From the Journals

New data support electroconvulsive therapy for severe depression


 

FROM THE LANCET PSYCHIATRY

Advocates and users of electroconvulsive therapy (ECT) have received further scientific backing: a retrospective cohort study has provided further evidence that ECT can prevent suicide among severely depressed patients.

The patient cohort comprised 27,231 men and 40,096 women who had been treated as inpatients. The average age was 45.1 years (range: 18-103 years), and 4,982 patients received ECT. The primary endpoint was death by suicide within 365 days of hospital discharge. The secondary endpoints were death not by suicide and total mortality. The cause-specific hazard ratio (csHR) was calculated for patients with ECT, compared with patients without ECT.

In the propensity score-weighted analysis, ECT was linked to a significantly reduced suicide risk (csHR: 0.53; 95% confidence interval, 0.31-0.92). According to the calculations, ECT was associated with a significantly decreased total mortality risk (hazard ratio, 0.75; 95% CI, 0.58-0.97). However, this was not the case for death from causes other than suicide.

The authors, led by Tyler S. Kaster, PhD, a psychiatrist at Temerty Centre for Therapeutic Brain Intervention, Centre for Addiction and Mental Health, Toronto, concluded that this study underlines the importance of ECT, in particular for people with severe depression.

A well-tested therapy

ECT has been used for decades as a substantial tool for the treatment of patients with severe mental illnesses. Over the past 15 years, new methods for the treatment of severely depressed patients have been tested, such as vagus nerve stimulation, transcranial magnetic stimulation, and intranasal administration of esketamine. However, in a recent review paper in the New England Journal of Medicine, American psychiatrists Randall T. Espinoza, MD, MPH, University of California, Los Angeles, and Charles H. Kellner, MD, University of South Carolina, Charleston, reported that none of these therapies had proven to be an indisputable substitute for ECT for people with severe depression.

Significant clinical benefits

According to these American psychiatrists, the benefit of ECT has been proven many times, and several studies demonstrate the effect on the risk for suicide. Moreover, quality of life is improved, and the rate of new hospital admissions is lowered. ECT can rapidly improve depressive, psychotic, and catatonic symptoms and reduce suicidal urges for certain patient groups.
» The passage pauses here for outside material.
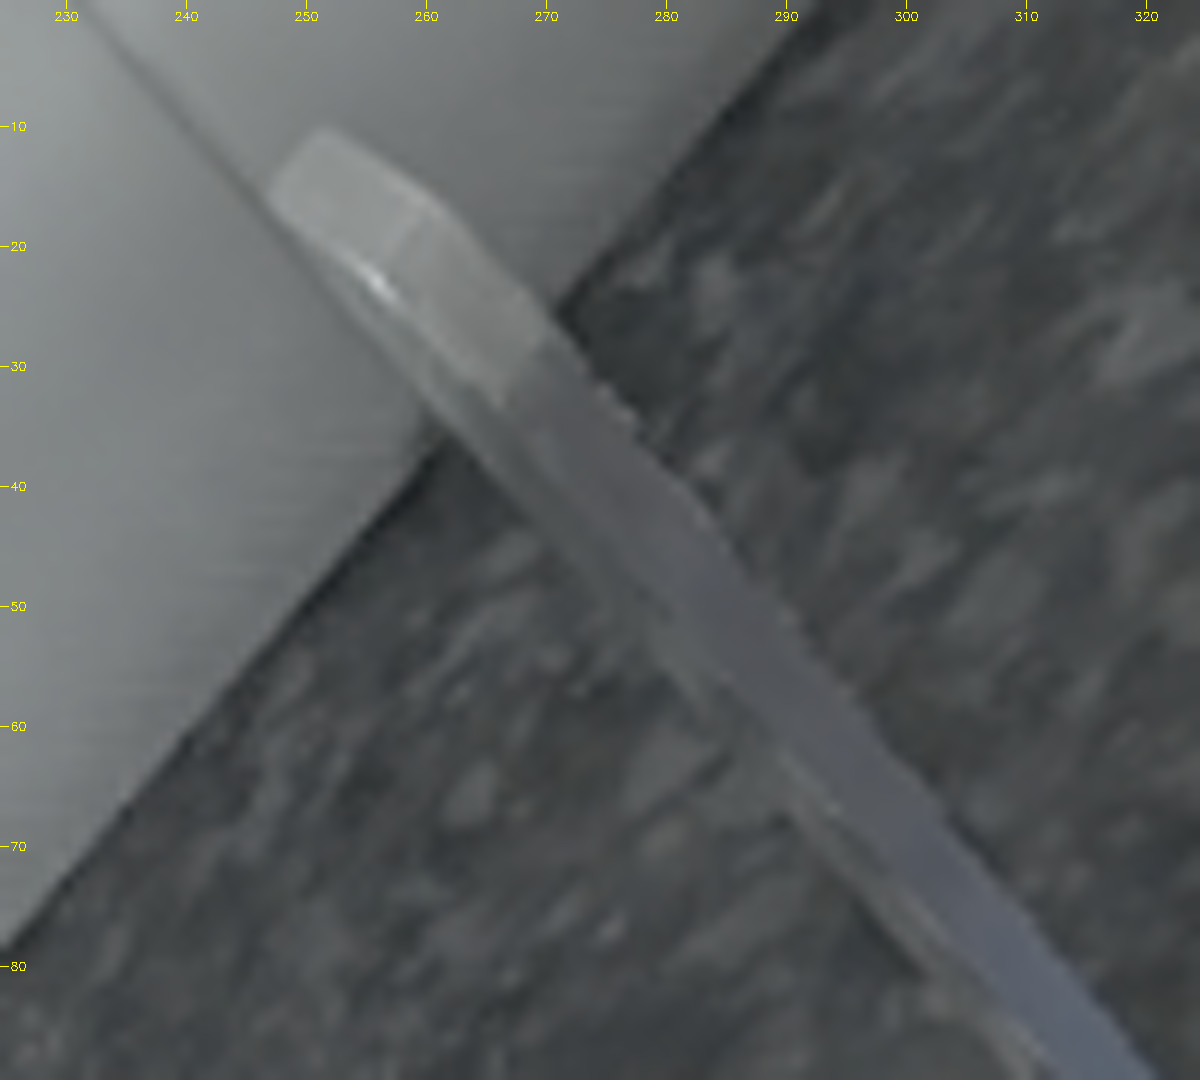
Studies on ECT involving patients with treatment-refractory depression have shown response rates of 60%-80% and pooled remission rates of 50%-60%. High response rates for ECT have even been reported for patients with psychotic depression or catatonia. In one study that recruited patients with treatment-refractory schizophrenia, the ECT efficacy rates were between 40% and 70%. In some Asian countries, schizophrenia is the main indication for ECT.

Good safety profile

Overall, the psychiatrists consider ECT to be a safe and tolerable therapy. The estimated death rate is around 2.1 deaths per 100,000 treatments. The most common complications are acute cardiopulmonary events, which are estimated to occur in less than 1% of treatments. Rare serious adverse events linked to ECT are arrhythmias, shortness of breath, aspiration, and prolonged seizures. The common but mild side effects are headaches, jaw pain, myalgia, nausea, and vomiting after the procedure, as well as fatigue.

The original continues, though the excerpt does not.